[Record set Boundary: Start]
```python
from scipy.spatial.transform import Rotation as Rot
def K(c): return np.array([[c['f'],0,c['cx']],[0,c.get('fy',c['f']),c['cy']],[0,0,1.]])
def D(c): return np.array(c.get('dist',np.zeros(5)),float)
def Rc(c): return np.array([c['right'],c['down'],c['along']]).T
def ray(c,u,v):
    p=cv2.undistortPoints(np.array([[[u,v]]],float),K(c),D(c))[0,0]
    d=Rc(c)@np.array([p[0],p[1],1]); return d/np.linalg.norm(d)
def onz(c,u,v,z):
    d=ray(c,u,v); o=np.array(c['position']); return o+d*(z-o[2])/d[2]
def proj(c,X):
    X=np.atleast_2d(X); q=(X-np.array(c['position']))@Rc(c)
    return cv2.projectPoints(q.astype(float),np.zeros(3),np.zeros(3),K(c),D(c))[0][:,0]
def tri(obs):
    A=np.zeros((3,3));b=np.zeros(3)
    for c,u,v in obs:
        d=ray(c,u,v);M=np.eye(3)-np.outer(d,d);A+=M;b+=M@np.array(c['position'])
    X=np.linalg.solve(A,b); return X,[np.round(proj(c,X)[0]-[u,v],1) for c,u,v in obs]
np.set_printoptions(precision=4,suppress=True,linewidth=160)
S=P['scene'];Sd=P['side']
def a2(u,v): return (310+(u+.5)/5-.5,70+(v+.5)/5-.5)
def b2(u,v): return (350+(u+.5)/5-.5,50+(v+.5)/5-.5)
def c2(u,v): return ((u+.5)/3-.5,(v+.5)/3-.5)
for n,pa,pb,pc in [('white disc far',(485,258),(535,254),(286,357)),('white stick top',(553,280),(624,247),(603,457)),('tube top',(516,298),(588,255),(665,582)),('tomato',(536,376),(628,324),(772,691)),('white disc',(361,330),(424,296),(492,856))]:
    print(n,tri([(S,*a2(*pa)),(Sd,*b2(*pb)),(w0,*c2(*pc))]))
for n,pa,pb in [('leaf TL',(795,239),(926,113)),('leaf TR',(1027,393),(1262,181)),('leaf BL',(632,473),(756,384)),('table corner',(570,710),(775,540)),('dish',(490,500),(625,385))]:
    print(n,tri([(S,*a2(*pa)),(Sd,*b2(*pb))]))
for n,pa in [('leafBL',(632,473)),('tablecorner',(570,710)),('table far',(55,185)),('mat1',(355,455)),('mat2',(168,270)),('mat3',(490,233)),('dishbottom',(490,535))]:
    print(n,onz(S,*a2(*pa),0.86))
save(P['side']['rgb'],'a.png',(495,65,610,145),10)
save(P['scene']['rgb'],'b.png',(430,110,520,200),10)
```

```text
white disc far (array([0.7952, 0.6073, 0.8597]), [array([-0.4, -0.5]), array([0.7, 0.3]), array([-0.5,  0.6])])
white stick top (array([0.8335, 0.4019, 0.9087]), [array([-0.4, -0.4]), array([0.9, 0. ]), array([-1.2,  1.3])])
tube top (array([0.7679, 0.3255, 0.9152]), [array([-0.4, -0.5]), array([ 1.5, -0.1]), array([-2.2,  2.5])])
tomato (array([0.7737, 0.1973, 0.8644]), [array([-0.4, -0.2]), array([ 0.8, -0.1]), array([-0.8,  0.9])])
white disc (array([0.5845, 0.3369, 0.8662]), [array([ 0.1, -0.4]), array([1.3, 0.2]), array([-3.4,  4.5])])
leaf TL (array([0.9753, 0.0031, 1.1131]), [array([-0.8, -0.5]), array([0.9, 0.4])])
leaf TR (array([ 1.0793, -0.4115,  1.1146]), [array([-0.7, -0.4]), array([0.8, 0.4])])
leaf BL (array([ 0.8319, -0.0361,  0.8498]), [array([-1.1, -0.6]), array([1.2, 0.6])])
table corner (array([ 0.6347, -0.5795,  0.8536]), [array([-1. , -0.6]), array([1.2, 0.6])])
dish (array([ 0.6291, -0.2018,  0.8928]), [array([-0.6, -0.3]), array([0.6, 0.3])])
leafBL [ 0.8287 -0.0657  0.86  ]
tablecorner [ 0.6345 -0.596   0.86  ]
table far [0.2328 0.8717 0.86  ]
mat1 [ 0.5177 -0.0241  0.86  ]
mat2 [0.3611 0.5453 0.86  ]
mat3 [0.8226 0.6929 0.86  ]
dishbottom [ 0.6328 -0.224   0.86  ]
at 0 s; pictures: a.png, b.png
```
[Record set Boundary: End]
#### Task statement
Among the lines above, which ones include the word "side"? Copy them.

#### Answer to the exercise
S=P['scene'];Sd=P['side']
save(P['side']['rgb'],'a.png',(495,65,610,145),10)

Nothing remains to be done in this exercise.